Minggu, 14 September 2014

SINTINGKU MENCUAT




Inilah Sintingku yang mencuat
Tak seperti debatan para sinting tentang si-Sinting, yang mebuat pernyataan sinting di negeri Sinting.

Sintingku mencuat, ketika melihat para sinting bermain suara.
Sintingku memuncrat, ketika mendengar para sinting membeli suara.
Sintingku memusat, ketika menyimak para sinting mengkibuli rakyat.

Sintingku mengalir deras, seirama syair-syair sintingku ini.
Sintingku mengamuk keras, seirama rusaknya otak sintingku ini.

Mungkin saja…
Sintingku bisa merobek luka hati masa rakyatku.
Sintingku mampu membuka pola pikir politisiku.
Sintingku sanggup menutup seluruh kesintingan, penyinting bernegeri sinting.

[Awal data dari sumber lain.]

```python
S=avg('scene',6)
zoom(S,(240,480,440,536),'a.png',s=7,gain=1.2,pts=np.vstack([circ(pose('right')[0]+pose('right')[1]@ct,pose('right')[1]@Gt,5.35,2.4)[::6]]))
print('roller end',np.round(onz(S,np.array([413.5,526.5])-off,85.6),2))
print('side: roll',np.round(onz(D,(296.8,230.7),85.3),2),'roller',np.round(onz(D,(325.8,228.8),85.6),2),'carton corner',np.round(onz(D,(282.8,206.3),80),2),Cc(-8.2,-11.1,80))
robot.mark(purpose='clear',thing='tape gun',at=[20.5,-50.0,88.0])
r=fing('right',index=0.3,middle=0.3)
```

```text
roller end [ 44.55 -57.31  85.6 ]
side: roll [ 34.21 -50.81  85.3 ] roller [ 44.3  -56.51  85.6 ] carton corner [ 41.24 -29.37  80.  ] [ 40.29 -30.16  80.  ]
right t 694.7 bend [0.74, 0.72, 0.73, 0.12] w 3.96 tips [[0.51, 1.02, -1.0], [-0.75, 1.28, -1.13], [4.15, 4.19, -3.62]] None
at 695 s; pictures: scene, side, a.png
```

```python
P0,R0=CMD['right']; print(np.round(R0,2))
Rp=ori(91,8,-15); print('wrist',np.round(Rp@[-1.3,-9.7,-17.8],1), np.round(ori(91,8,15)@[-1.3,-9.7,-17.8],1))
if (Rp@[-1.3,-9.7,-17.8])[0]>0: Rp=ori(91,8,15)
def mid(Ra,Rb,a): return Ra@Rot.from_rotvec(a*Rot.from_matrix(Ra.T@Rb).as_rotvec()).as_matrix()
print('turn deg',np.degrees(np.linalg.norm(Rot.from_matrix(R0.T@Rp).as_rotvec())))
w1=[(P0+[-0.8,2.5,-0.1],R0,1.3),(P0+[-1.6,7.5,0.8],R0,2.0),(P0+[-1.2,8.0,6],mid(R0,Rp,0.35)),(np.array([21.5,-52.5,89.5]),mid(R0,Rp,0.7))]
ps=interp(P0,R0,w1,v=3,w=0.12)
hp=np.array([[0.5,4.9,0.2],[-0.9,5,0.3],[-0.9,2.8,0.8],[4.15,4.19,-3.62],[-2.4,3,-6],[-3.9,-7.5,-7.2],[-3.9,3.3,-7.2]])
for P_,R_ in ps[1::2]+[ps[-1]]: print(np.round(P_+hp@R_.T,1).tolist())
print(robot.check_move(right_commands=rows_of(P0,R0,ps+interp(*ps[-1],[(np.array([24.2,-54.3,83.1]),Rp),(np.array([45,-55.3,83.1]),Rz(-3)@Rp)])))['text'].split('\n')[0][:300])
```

Wahai para sinting sepertiku,
marilah melanjutkan syair sintingku ini.
Mulailah membaca syair sintingku ini.
Mungkin akan lebih cerdas, ketimbang menyimak calon presiden sinting di negeri sinting, yang sedang membaca pidato politik sinting, lalu memaksa suara-suara sinting untuk memilih pemimpin sinting sepertinya.

Sintingku berawal dari cerita pemimpin sinting.
Mungkin saja, sintingku lebih sensasional dalam larikan puisi sinting ini.
Mungkin juga akan sangat rasional bagi penyimak puisi sinting se-aliranku.

Inilah tanda-tanda kesintinganku.
Atas nama anggota partai sinting,
Atas nama politisi sinting,
Atas dasar ketukan palu rapat para sinting,
maka lahirlah pemimpin sinting
dengan mengatasnamakan pemimpin sinting akar rumput.

Mungkin amnesia sedang melekat pada otak sintingku ini,
Tak ada negeri sinting yang bisa merdeka, jikalau rakyat sinting sepertiku, tak pernah terorganisir ke dalam cita-cita politik yang sendem.

Sintingku mungkin lebih kritis dari kritikus beruang di negeri sinting

Lihatlah…,
Organisasi akar rumput saja masih hingar bingar, berlari tak punya ideologi.
Lalu apa hebatnya, memilih pemimpin di negeri sinting, jikalau wakil rakyat, hanya jadi slogan koalisi.